O solo é o principal meio de cultivo das culturas agrícolas, servindo como fonte de sustentação, água, ar e nutrientes para as plantas e suas raízes. Embora muitas vezes ótimas tecnologias como qualidade genética, insumos e defensivos agrícolas auxiliem na busca por altas produtividade, o solo é um dos principais fatores responsáveis por proporcionar condições adequadas para o crescimento e desenvolvimento das plantas, desempenhando função básica mas não menos importante no sistema de produção.

Um bom solo deve conter boas características físicas, estruturais, químicas e biológicas, proporcionando um ambiente adequado para o crescimento e desenvolvimento vegetal.

Dentre as características mais importantes da parte física e estrutural do solo, a compactação do solo exerce notória influencia na capacidade produtiva das plantas.
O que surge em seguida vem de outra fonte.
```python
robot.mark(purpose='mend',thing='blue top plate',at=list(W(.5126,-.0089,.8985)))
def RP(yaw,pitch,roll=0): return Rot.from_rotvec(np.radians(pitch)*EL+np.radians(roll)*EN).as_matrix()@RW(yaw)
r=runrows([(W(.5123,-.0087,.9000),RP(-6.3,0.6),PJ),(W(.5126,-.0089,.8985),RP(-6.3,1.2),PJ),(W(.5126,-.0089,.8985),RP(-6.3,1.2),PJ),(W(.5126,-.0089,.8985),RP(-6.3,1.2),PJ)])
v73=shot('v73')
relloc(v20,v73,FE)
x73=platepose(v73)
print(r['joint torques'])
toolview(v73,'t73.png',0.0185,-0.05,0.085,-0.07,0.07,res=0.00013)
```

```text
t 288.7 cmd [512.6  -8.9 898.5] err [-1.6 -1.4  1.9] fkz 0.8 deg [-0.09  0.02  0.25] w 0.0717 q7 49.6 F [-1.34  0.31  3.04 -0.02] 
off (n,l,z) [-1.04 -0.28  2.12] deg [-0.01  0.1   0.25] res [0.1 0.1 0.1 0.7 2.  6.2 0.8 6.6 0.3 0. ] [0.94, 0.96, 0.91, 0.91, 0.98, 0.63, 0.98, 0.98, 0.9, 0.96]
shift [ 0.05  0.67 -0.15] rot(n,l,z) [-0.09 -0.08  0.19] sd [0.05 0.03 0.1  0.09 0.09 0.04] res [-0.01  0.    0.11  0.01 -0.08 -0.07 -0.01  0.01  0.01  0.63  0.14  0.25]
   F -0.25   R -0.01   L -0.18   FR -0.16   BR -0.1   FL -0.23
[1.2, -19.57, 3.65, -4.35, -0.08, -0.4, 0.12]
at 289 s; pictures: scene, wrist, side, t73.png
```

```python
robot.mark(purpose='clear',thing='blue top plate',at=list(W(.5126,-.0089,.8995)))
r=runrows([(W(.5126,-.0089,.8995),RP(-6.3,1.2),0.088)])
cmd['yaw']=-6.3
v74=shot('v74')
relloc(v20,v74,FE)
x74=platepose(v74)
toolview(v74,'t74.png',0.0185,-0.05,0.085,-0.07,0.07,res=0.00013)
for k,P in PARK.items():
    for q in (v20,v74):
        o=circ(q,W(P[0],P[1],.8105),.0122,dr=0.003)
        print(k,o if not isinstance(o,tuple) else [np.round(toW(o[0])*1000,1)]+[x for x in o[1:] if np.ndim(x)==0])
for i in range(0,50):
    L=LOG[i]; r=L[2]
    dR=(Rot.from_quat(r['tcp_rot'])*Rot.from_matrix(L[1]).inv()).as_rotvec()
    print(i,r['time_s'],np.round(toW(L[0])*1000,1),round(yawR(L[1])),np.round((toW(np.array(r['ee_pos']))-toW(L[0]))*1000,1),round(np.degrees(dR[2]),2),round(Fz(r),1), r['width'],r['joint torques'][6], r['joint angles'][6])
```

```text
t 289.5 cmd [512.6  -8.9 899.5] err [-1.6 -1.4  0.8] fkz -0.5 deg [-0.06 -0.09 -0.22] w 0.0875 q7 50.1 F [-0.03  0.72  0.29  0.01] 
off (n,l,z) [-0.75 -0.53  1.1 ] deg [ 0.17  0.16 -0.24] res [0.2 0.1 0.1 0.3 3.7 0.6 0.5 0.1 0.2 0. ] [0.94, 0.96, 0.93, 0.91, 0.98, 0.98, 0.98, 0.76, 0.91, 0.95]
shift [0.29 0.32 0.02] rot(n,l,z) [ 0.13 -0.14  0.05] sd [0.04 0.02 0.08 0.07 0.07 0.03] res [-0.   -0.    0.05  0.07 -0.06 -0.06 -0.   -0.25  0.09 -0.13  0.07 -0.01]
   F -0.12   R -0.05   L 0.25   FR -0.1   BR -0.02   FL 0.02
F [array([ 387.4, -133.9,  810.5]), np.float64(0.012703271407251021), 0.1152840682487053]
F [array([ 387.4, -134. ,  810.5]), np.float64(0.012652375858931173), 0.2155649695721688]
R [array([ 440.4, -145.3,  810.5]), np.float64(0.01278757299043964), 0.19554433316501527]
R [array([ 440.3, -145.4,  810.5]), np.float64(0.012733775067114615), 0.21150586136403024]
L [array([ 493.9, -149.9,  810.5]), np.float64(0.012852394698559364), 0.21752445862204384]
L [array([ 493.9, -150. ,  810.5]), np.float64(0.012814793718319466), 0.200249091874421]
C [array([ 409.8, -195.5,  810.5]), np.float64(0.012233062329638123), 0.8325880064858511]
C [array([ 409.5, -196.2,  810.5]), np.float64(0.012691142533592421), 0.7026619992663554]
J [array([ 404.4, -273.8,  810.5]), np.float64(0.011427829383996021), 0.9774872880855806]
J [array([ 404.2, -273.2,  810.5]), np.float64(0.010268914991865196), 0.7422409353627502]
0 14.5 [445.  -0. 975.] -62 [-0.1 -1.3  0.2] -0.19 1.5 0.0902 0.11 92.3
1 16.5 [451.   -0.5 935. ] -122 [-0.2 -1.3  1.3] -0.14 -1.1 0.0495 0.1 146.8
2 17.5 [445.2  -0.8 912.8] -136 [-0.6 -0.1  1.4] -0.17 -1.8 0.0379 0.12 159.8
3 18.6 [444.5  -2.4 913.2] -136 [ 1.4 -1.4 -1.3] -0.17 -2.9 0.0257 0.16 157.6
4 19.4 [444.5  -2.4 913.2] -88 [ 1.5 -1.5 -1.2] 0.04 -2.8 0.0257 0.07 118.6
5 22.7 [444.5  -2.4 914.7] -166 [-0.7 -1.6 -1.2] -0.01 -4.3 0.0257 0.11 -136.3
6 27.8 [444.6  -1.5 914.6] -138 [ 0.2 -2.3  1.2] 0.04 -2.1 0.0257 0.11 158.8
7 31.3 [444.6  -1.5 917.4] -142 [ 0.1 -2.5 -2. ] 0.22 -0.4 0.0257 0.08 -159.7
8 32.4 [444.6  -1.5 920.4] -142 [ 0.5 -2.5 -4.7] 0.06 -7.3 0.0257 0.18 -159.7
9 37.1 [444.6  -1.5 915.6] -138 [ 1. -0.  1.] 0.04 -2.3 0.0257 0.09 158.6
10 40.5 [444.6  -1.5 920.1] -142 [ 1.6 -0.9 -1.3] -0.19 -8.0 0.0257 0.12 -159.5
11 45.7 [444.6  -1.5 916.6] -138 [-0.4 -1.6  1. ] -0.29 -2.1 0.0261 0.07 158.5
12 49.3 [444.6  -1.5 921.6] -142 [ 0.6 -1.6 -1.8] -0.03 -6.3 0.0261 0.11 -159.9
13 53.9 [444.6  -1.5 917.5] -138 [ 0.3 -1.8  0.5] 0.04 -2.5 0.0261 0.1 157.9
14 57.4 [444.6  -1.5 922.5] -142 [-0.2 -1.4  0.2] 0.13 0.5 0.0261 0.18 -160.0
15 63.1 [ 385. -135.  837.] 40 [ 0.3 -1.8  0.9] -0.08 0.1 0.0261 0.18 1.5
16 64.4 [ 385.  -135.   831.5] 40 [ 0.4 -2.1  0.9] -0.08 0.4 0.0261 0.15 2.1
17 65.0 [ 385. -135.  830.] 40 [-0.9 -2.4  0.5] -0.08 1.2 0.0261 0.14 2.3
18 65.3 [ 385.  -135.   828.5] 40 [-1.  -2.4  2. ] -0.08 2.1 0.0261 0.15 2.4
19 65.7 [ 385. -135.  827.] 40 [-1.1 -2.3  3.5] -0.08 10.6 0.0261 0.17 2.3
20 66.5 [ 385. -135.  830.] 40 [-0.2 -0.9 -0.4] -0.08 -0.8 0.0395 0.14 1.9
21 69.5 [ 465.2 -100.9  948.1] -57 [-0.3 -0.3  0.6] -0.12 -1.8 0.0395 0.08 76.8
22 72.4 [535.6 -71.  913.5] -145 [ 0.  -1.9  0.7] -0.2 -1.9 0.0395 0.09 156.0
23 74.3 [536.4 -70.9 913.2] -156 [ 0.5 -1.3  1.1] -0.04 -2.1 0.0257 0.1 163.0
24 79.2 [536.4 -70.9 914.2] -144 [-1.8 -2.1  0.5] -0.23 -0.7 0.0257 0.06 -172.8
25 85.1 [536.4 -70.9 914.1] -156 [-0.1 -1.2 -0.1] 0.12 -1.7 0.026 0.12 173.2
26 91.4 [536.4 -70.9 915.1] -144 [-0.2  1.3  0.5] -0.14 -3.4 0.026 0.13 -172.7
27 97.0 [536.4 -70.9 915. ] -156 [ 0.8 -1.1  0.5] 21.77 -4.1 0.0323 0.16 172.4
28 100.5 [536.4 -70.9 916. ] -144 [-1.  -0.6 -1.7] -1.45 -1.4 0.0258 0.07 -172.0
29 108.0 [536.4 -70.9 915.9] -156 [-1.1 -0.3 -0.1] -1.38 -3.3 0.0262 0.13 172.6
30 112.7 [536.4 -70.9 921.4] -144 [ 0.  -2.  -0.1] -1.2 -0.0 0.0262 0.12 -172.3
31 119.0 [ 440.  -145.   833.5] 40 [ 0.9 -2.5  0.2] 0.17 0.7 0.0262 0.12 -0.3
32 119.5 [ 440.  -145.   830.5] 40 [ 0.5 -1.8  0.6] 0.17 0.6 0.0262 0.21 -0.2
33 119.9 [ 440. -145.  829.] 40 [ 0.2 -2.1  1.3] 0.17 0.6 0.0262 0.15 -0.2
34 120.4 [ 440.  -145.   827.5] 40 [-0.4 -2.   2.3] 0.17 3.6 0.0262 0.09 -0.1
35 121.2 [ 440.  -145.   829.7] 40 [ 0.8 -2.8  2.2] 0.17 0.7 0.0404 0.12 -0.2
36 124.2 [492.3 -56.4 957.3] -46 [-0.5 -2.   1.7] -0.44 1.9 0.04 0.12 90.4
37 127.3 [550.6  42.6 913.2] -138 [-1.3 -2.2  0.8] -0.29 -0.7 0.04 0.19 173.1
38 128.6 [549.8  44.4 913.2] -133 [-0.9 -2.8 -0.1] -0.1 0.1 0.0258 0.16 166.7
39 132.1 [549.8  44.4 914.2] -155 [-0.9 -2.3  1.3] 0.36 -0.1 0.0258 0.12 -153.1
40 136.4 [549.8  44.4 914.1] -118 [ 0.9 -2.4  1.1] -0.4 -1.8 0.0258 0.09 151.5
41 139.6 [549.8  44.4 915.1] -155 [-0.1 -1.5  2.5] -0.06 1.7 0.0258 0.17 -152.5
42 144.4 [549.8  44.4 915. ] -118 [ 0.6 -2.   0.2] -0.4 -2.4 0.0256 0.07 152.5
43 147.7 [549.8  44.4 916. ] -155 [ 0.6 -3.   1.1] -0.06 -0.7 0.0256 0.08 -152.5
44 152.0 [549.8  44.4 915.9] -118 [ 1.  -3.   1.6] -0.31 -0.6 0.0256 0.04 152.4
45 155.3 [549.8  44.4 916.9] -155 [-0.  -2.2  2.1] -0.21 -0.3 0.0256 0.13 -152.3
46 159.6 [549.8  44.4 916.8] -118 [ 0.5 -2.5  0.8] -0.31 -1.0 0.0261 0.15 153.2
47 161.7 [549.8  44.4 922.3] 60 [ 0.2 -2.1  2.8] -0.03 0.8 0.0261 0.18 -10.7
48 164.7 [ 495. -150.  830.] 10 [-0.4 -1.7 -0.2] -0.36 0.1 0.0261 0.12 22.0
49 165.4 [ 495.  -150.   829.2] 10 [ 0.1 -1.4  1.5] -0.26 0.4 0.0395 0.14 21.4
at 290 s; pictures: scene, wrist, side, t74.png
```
Um solo compactado tente e impor restrições físicas ao crescimento radicular, afetando assim a capacidade da planta em absorver água e nutrientes das camadas mais profundas do solo.

A compactação do solo pode ser observada até mesmo a olho nu, sendo possível observar a dificuldade com que ocorre o crescimento radicular em solos compactados, uma técnica prática que permite identificar a presença da compactação em áreas de cultivo, entretanto através dessa não é possível quantificar a compactação do solo.

Figura 1. Sistema radicular de soja sob efeito da compactação do solo.

Foto: Herique Debiasi.

Medidas de Resistência à Penetração (RP) são a forma mais usual de quantificar a compactação do solo. As medidas podem ser realizadas com equipamentos próprios denominados Penetrômetros.

Em culturas anuais, a perda de produtividade decorrente da compactação do solo é ainda maior. Além de dificultar o crescimento radicular das plantas a compactação do solo dificulta a absorção de nutrientes do solo, além de reduzir a taxa de infiltração de água no solo, por consequência, menos água infiltra no solo e menores quantidades de água ficam armazenadas e disponíveis para consumo das plantas.



Conforme observado por Freddi et al. (2007), para um Latossolo Vermelho distrófico, o valor crítico de resistência à penetração do solo para a cultura do milho é de 1,65 MPa causando uma redução de produtividade de 38% (figura 2).

Figura 2. Regressão entre a resistência mecânica à penetração e a produtividade de grãos do milho. As barras referem-se ao erro-padrão da média, e a não-sobreposição delas indica diferença significativa entre os tratamentos.

Fonte: Freddi et al. (2007).

Para a cultura da soja Girardello et al. (2014) observarão que o limite crítico de resistência à penetração para um Latossolo Vermelho é de 3,0 MPa, ocasionando perda de 10% na produtividade. Entretanto, embora o valor observado pelos autores pareça relativamente alto, é possível observar na figura 3 que valores de RP superiores a 1,5 MPa já causam perda de produtividade da soja.

Figura 3. Produtividade da cultura da soja em função da resistência da penetração, determinada após o manejo da cultura de cobertura e classificada de acordo com Arshad et al. (1996), em Latossolo Vermelho na safra de 2008/09.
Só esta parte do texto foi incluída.